Eurasien le myriophylle en épi peut se propager sexuellement par graines ainsi que de manière végétative par fragmentation des tiges et par la croissance de stolons. Dans la région des Grands Lacs, le myriophylle en épi commence à sortir de sa dormance au début du printemps, avant les autres macrophytes indigènes, et entame sa croissance lorsque la température de l’eau avoisine les 15 °C (Smith et Barko, 1990). Les épis floraux émergent au-dessus du niveau de l’eau une fois que la plante a atteint la surface, généralement entre juin et juillet. Les fruits se développent plus tard, en juillet ou en août, et continuent de se former jusqu’en septembre. La plante atteint son pic de croissance et de biomasse peu après la floraison, lorsque les tiges du myriophylle commencent à se ramifier et à former des touffes denses, empêchant ainsi les autres plantes submergées de bénéficier de la lumière du soleil. Peu après ce pic de biomasse, entre la fin de l’été et le début de l’automne, la plante entame un processus naturel appelé autofragmentation, au cours duquel de petites branches commencent à développer des racines, se détachent de la plante mère et flottent jusqu’à ce qu’elles perdent leur flottabilité ; elles coulent alors et s’enracinent dans les sédiments, formant finalement de nouvelles plantes. Vers la fin de la saison de croissance, certaines plantes se fanent jusqu’à leur collet, tandis que d’autres hivernent intactes sous une forme persistante. Les réserves sont stockées dans les racines et les pousses qui hivernent (Aiken et al., 1979).

Ce que vous pouvez faire

Vous pouvez contribuer à prévenir la propagation du myriophylle en épi en :

  • Nettoyez, videz, séchez: Inspectez votre bateau, votre remorque, vos pagaies, votre matériel de pêche et vos bottes pour vérifier qu’ils ne comportent pas de boue, de débris végétaux ou de petits animaux. Retirez et jetez tout ce que vous trouvez avant de quitter l’eau.

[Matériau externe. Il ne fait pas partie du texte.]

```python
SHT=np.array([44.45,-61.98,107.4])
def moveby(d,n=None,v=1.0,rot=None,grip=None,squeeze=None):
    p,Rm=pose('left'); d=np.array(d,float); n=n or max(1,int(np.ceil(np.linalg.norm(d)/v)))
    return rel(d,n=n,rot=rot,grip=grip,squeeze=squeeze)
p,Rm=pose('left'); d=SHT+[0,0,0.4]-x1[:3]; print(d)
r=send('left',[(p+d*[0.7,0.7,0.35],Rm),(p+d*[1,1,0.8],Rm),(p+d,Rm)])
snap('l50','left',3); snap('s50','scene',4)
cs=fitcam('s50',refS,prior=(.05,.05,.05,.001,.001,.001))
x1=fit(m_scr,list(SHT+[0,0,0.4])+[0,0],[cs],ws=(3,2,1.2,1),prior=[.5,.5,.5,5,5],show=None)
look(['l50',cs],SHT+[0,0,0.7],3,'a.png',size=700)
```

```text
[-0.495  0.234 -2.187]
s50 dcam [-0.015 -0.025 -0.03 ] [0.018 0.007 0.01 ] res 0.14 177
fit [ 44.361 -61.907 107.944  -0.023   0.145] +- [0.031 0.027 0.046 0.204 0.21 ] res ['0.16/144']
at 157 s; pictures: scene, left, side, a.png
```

  • Ne les relâchez pas: Ne jetez jamais vos animaux de compagnie ou vos plantes dans les lacs ou les cours d’eau. Le fait de jeter des aquariums et des plantes d’aquarium dans les plans d’eau peut favoriser la propagation de plantes aquatiques envahissantes telles que le myriophylle en épi.

  • Sensibiliser: Apprenez à identifier le myriophylle en épi et sensibilisez le public aux risques écologiques que présente Emilfoil d’Eurasie milfoil d’eau et encouragez des pratiques responsables au sein de votre communauté.

  • Rapports: Rapport eurasien eaumillefeuille d’eau et toute espèce envahissante aux autorités régionales compétentes tels que les conseils provinciaux ou territoriaux sur les espèces envahissantes, ou signalez-les à l’aide d’outils gratuits tels que EDDMapS et iNaturalist.

  1. Aiken, S. G., Newroth, P. R. et Wile, I. 1979. La biologie des mauvaises herbes du Canada : p. 34. Myriophyllum spicatum L. Revue canadienne des sciences végétales, 59(1), 201-215.